Always win without a winning strategy On Page 141, Axiom of Choice, Herrlich(2006)

Show that if in a game of the form $G(1, X_1, Y_1, A)$, the first player
  has no winning strategy, then the second player can always win, even
  though he may not have a winning strategy.

In this question, $G(1, X_1, Y_1, A)$ denotes a sequential game with two players. The first player starts with a choice from her action space $X_1$, and the second player player follows  with a choice in $Y_1$. $A$ is a sub set of $X_1 \times Y_1$, if the outcome belongs to $A$, then the second player wins, otherwise, the first player wins. A winning strategy for the first player is a choice $x$ from $X_1$, such that $\{x\} \times Y_1 \bigcap A = \emptyset$ ,while a winning strategy for the second player is a function $f:X_1 \to Y_1$, such that $X_1 \times f(X_1) \subseteq A$.
I'm confused with the scenario that the second player always win without a winning strategy. Why not they are tautological? 
 A: Suppose that Player I has no winning strategy, this means that for every move I does, II can find a move which assures that the outcome is in $A$. To say that II has a strategy is to say that there is one particular function which assures II the victory, rather just denying I the win.

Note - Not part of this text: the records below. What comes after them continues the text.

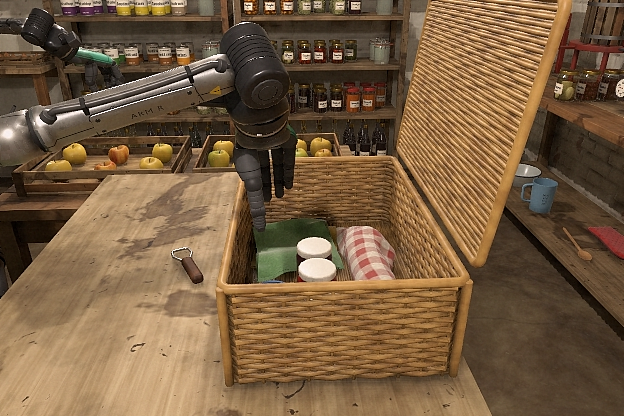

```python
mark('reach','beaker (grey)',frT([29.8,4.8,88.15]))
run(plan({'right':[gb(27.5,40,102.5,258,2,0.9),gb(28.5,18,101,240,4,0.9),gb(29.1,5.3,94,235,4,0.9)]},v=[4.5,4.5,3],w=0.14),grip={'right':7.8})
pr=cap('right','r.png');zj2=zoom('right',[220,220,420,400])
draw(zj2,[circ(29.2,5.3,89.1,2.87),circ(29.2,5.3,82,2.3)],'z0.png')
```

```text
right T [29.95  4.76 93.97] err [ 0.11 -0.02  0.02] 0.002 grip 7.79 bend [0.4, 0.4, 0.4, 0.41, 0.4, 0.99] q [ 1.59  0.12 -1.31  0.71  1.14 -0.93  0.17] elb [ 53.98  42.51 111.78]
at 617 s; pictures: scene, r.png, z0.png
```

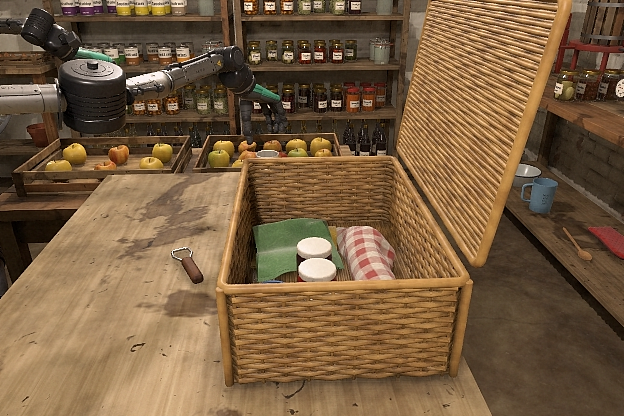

One could argue that a possible way to devise a strategy for the second player would be to take $f(S)$ (where $S$ is some state) to return a move which denies I the win from the current state.
However if the axiom of choice fails such choice may not exist. Regardless to that, by induction we can show that II can always deny the victory.

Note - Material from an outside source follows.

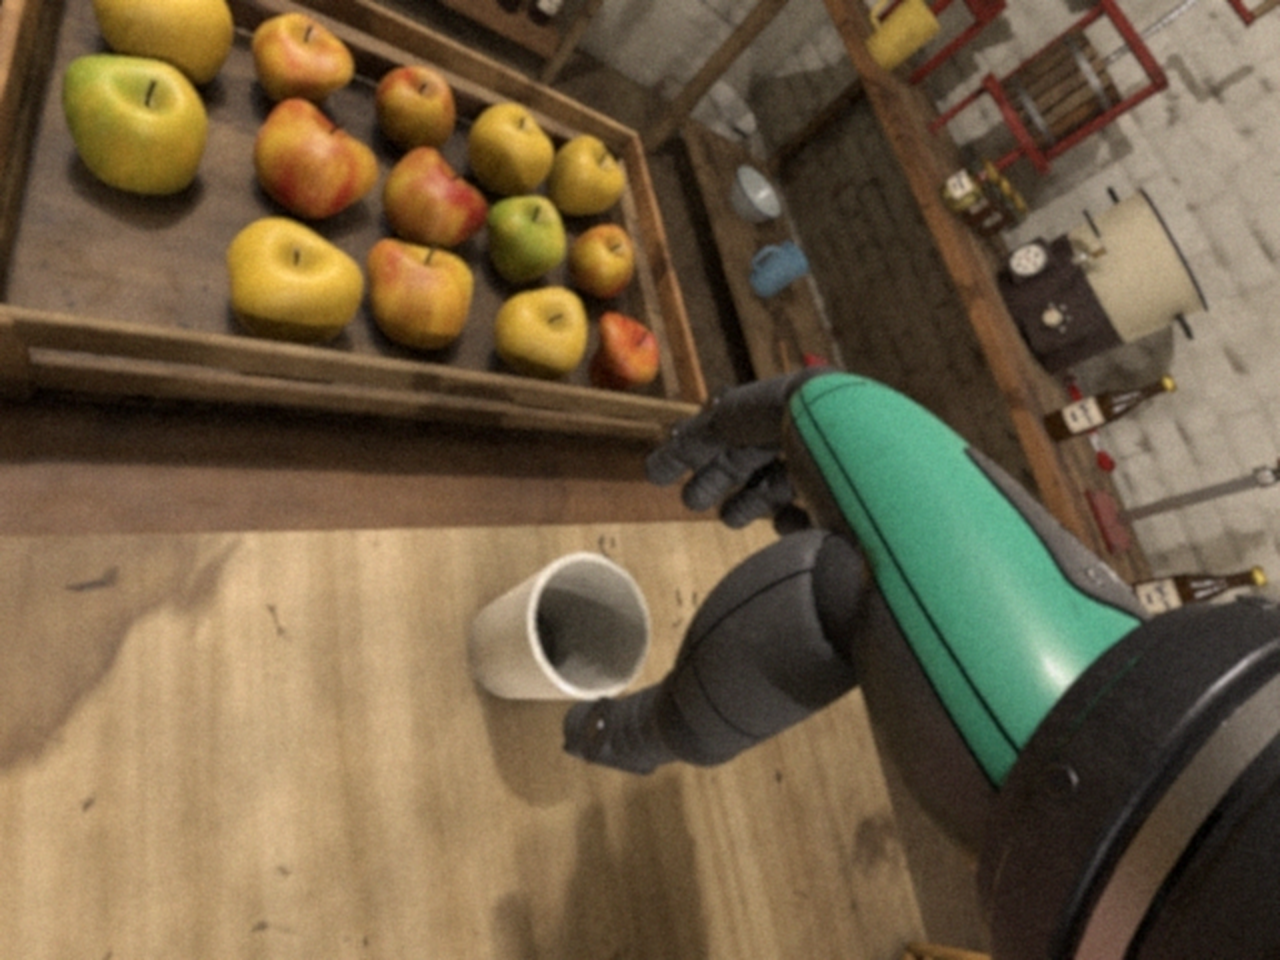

As Theorem 6.4 on p. 139 states this game is always determinate if and only if AC holds. So a counterexample would have to come from a situation where the axiom of choice fails.

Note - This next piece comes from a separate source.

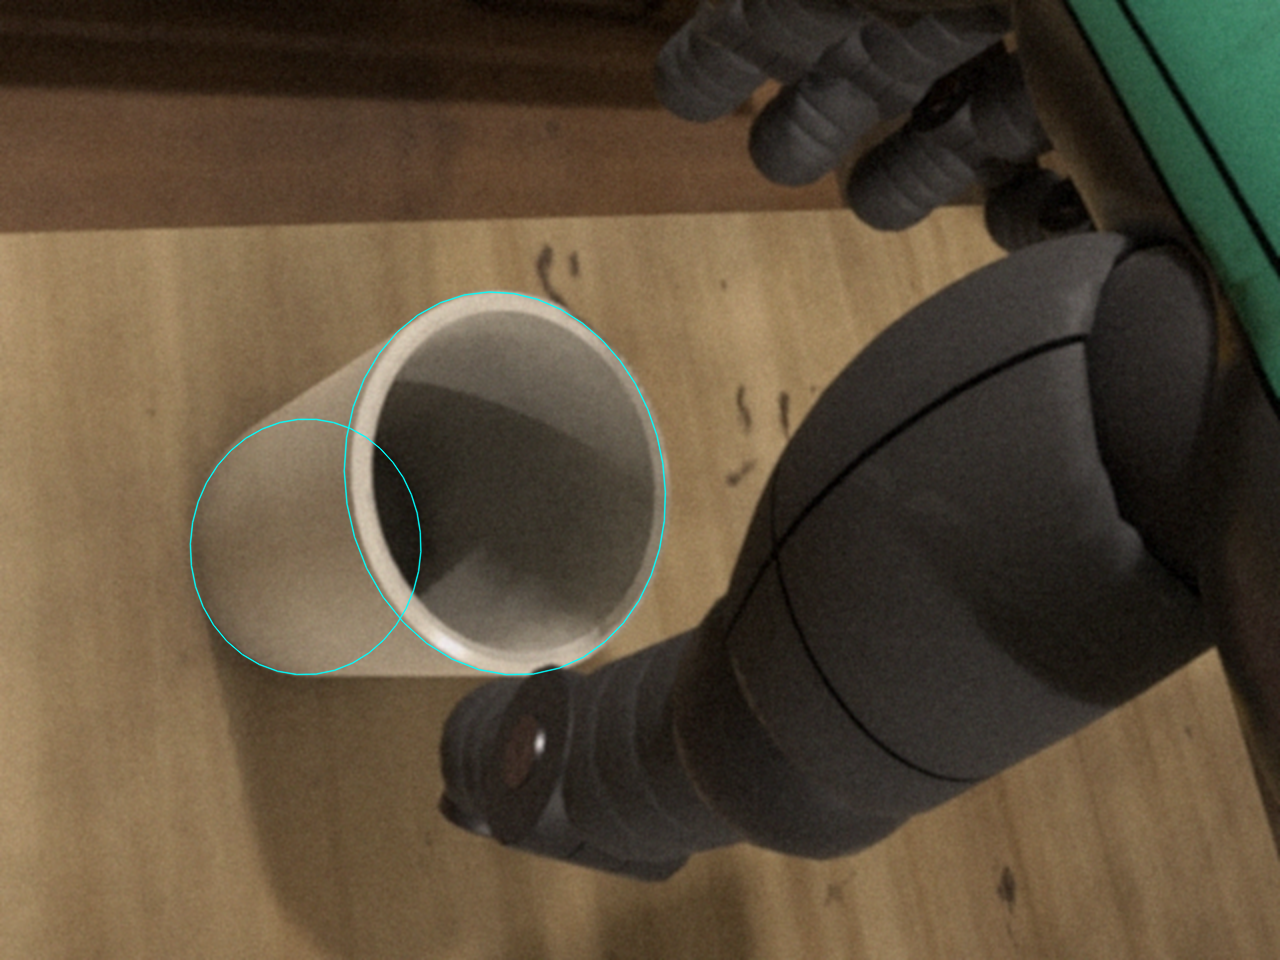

Let $X=\omega$ and let $Y$ be a Russell set, which is a set that can be partitioned into a countable union of pairs whose product is empty. We define the following $A=\{(i,p)\mid p\in P_i\}$ where $P_n$ is the $n$-th pair in a fixed partition of $Y$ into pairs.
Clearly Player I has no winning strategy here, because $P_i\neq\varnothing$, so it cannot assure its winning. However II does not have a winning strategy either because that such winning $f$ would have to tell II which element to choose from $P_i$ for all $i\in\omega$.
If I won then at some stage II didn't choose $p\in P_i$, which is preposterous. So despite II not having a clear strategy to win -- he cannot lose.